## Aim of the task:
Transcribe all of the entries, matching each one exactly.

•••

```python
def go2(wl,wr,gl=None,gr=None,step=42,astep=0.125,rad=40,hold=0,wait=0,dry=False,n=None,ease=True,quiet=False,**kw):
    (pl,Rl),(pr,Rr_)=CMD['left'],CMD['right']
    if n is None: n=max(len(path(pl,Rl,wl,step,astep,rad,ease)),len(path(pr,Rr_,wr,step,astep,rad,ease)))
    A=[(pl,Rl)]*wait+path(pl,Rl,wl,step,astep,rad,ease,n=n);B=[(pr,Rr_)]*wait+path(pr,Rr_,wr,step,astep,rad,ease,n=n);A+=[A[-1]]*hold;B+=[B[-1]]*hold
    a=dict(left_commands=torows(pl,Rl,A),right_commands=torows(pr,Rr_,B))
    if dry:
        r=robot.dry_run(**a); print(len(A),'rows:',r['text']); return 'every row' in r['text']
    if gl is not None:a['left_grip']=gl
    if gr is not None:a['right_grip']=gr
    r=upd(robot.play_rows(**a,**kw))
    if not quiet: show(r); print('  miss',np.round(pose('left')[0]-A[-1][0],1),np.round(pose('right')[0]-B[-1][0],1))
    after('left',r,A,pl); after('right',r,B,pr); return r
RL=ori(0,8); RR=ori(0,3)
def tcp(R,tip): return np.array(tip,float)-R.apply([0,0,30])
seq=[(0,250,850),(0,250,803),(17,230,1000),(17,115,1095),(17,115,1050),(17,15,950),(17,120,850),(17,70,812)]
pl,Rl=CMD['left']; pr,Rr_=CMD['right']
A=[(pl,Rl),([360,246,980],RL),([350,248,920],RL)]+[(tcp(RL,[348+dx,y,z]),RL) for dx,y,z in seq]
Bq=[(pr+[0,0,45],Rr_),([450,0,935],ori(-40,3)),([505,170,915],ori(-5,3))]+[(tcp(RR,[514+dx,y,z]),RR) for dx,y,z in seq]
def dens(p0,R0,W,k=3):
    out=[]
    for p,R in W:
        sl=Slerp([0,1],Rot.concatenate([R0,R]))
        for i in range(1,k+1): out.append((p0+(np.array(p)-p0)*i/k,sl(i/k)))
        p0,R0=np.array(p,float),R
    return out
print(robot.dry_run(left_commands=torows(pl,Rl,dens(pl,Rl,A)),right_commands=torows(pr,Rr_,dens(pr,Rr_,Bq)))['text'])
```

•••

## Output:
```python
def go2(wl,wr,gl=None,gr=None,step=42,astep=0.125,rad=40,hold=0,wait=0,dry=False,n=None,ease=True,quiet=False,**kw):
    (pl,Rl),(pr,Rr_)=CMD['left'],CMD['right']
    if n is None: n=max(len(path(pl,Rl,wl,step,astep,rad,ease)),len(path(pr,Rr_,wr,step,astep,rad,ease)))
    A=[(pl,Rl)]*wait+path(pl,Rl,wl,step,astep,rad,ease,n=n);B=[(pr,Rr_)]*wait+path(pr,Rr_,wr,step,astep,rad,ease,n=n);A+=[A[-1]]*hold;B+=[B[-1]]*hold
    a=dict(left_commands=torows(pl,Rl,A),right_commands=torows(pr,Rr_,B))
    if dry:
        r=robot.dry_run(**a); print(len(A),'rows:',r['text']); return 'every row' in r['text']
    if gl is not None:a['left_grip']=gl
    if gr is not None:a['right_grip']=gr
    r=upd(robot.play_rows(**a,**kw))
    if not quiet: show(r); print('  miss',np.round(pose('left')[0]-A[-1][0],1),np.round(pose('right')[0]-B[-1][0],1))
    after('left',r,A,pl); after('right',r,B,pr); return r
RL=ori(0,8); RR=ori(0,3)
def tcp(R,tip): return np.array(tip,float)-R.apply([0,0,30])
seq=[(0,250,850),(0,250,803),(17,230,1000),(17,115,1095),(17,115,1050),(17,15,950),(17,120,850),(17,70,812)]
pl,Rl=CMD['left']; pr,Rr_=CMD['right']
A=[(pl,Rl),([360,246,980],RL),([350,248,920],RL)]+[(tcp(RL,[348+dx,y,z]),RL) for dx,y,z in seq]
Bq=[(pr+[0,0,45],Rr_),([450,0,935],ori(-40,3)),([505,170,915],ori(-5,3))]+[(tcp(RR,[514+dx,y,z]),RR) for dx,y,z in seq]
def dens(p0,R0,W,k=3):
    out=[]
    for p,R in W:
        sl=Slerp([0,1],Rot.concatenate([R0,R]))
        for i in range(1,k+1): out.append((p0+(np.array(p)-p0)*i/k,sl(i/k)))
        p0,R0=np.array(p,float),R
    return out
print(robot.dry_run(left_commands=torows(pl,Rl,dens(pl,Rl,A)),right_commands=torows(pr,Rr_,dens(pr,Rr_,Bq)))['text'])
```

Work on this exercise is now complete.